Dopo oltre 400 anni di dispersione, Leonardotheka riunisce online il Codice Atlantico e i fogli di Windsor, offrendo una nuova lettura dei manoscritti di Leonardo e del suo geniale processo creativo

Codice Atlantico, f. 399r + RCIN 912345r , c. Veneranda Biblioteca Ambrosiana, c. Royal Collection Enterprises Ltd 2026 Royal Collection Trust

I manoscritti di Leonardo da Vinci tornano finalmente a dialogare, non in una sala museale o in una mostra temporanea ma all’interno di una piattaforma digitale che promette di cambiare il modo in cui studiosi e pubblico possono esplorare l’eredità del maestro toscano. Presentata l’8 giugno 2026 all’Ambasciata d’Italia a Londra, Leonardotheka riunisce per la prima volta in un unico ambiente di ricerca le due principali raccolte di scritti e disegni di Leonardo: il Codice Atlantico conservato presso la Veneranda Biblioteca Ambrosiana di Milano e i fogli della Royal Collection custoditi a Windsor.

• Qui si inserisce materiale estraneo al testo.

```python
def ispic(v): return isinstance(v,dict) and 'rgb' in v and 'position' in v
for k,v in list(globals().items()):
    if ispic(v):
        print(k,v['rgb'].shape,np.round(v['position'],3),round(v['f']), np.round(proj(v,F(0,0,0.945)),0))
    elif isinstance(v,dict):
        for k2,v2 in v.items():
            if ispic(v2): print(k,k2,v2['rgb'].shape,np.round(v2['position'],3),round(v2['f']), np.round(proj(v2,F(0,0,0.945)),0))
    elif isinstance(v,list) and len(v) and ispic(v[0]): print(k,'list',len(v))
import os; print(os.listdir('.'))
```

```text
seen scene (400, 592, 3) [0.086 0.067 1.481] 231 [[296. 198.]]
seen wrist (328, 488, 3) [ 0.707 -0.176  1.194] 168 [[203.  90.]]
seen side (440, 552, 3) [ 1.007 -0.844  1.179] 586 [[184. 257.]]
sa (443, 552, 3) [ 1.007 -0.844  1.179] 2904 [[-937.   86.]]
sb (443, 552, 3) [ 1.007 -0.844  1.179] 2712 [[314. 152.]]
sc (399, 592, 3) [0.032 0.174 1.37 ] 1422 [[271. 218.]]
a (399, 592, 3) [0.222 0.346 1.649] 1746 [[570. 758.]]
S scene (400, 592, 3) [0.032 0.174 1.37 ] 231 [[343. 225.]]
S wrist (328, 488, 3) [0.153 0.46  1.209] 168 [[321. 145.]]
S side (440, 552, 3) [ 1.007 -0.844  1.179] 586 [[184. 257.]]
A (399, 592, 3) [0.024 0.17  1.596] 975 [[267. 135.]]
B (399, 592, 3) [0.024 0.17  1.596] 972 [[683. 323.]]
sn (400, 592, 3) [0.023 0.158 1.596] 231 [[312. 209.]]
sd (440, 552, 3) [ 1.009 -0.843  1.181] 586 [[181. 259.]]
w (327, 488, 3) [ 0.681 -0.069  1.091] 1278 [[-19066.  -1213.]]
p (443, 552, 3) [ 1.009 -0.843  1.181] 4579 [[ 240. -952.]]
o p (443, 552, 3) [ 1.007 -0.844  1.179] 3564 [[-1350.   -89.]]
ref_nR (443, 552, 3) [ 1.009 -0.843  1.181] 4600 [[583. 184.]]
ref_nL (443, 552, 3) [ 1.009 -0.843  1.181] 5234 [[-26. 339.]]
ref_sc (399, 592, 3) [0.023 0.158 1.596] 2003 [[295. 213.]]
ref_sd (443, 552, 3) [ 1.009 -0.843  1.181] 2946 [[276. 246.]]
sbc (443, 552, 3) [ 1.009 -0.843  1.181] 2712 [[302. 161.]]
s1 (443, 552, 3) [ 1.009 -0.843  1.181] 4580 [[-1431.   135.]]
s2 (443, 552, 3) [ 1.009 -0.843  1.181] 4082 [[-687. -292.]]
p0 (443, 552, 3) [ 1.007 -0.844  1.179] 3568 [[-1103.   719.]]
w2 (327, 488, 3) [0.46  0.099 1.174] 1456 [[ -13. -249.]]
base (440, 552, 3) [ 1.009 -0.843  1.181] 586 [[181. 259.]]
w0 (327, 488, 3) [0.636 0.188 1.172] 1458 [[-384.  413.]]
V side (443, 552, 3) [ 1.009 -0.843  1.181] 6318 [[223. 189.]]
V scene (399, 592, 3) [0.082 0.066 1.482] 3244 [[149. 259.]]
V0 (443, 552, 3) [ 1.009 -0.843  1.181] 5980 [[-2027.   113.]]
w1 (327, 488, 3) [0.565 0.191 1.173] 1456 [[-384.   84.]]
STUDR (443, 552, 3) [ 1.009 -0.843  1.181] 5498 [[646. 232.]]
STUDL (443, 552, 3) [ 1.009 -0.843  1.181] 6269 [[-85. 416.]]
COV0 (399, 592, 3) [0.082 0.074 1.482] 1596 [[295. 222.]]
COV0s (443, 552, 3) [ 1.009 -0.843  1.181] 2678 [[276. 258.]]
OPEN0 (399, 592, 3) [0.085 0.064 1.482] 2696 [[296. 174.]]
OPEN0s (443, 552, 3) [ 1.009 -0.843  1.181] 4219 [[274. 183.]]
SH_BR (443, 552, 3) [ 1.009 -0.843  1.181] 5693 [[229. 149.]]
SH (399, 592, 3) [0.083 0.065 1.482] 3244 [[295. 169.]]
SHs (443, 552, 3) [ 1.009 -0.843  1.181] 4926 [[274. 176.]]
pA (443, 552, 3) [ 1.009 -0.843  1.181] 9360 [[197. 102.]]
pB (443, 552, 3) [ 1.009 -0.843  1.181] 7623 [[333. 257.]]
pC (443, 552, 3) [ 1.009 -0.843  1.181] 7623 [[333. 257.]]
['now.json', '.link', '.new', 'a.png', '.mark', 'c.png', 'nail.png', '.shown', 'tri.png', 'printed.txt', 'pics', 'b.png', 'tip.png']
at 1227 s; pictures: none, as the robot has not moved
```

Una rete di partener istituzionali

Il progetto, promosso dal Museo Galileo di Firenze in collaborazione con il Royal Collection Trust, la Biblioteca Ambrosiana e la Biblioteca Leonardiana di Vinci, rappresenta il risultato di quasi dieci anni di lavoro e costituisce oggi la più vasta risorsa digitale esistente dedicata ai manoscritti leonardiani.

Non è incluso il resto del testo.